で。その約1時間半のうち、1時間15分が経ったくらいの段階で、自分がずうっと同じことを考えながら、このライブを観ていることに気付いた。
「これ、どこをどう変えれば、もうちょっとこう、普通になるんだろう?」ということを、だ。
例えば、あの、二人揃って細くてカン高い、TKと345のボーカル。あれが、あんなに細くも高くもなくて、歌詞が聴き取れるような歌い方だったら、「ああ、なるほど」と思えるんだろうか、とか。
あるいは、曲構成。あの、イントロとAメロとBメロとサビ、どこがどれなのか皆目見当のつかない曲展開じゃなくて、Aメロはこのコード進行、だからBメロはこんなコード進行……というふうに、ロックやポップスの定型に沿った形になっていれば、もうちょっと安心して聴けるのかな、とか。
もしくは、リズム。「速い!」とか「遅い!」とか「タテ!」とか「ヨコ!」とか「裏打ち!」みたいなのが、もっとはっきりした、そんなプレイをしてくれるバンドなら、「ああ、ヘヴィ・ロック30%にエモ70%ね」みたいに、納得しながら観ていられるんだろうか、とか。

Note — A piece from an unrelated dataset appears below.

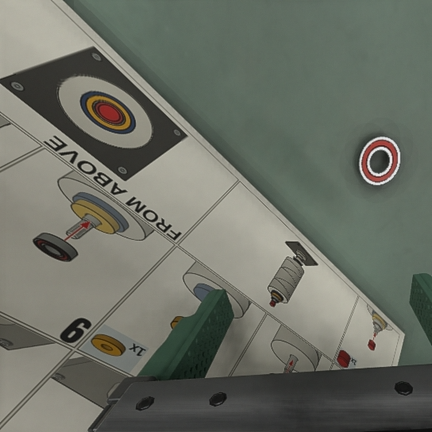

要はですね。何なのかさっぱりわからないのだ。エモ、メロディック・パンク、ラウド、ヘヴィ・ロック、ハードコア、ミクスチャー、その他もろもろの「今存在する、バンド編成による激しい音」のフォーマットの、どれでもないのだ。どれからも逸脱しているのだ。「どれでもないけどすべてでもある」みたいな話じゃない。明らかに、どれでもない。
って、別に今初めてこのバンドを観たわけでも聴いたわけでもないが、観るたびに、聴くたびに、いつも同じことを思ってしまう。つまり、「なんなんだ? これ」と。

要は、ものすごいオリジナリティであるってことなんだけど、このオリジナリティに辿り着くまでの足し算や掛け算や方程式などなどがさっぱり見えないということだ、凛として時雨の場合。
唯一、ピエール中野はX JAPAN大好きであることを公言しているが(今日も、「X JAPANのラストライブで実際に使われたYOSHIKIモデルのスティックをもらった」と自慢し、客にXジャンプを強要していた)、そう言う彼のドラム・スタイルがYOSHIKI型かというと、特にそんなことはない。
TKと345も然り。というか、自分たちのオリジナルなスタイルを作りたくて、色々がんばって、ここに辿り着いた、という感じが、まったくしない。ただ単に、自然に、音を出したらこうだった、という感じ。
ものすごい熱量の音なのに、どっかさめている。カオスなのに、きれいでもある。なんだかさっぱり理解不能なのに、ある意味ものすごくよくわかる。それこそ、考えるまでもないくらい、感じるだけですべてをつかめるくらい、わかったりもする。なんなんだろう、ほんとに。
もうひとつ言うと、そんなバンドでありながら、それぞれがプレイヤーとしてもやたら優れている、というのも、「なんなんだろう?」と思う、いつも。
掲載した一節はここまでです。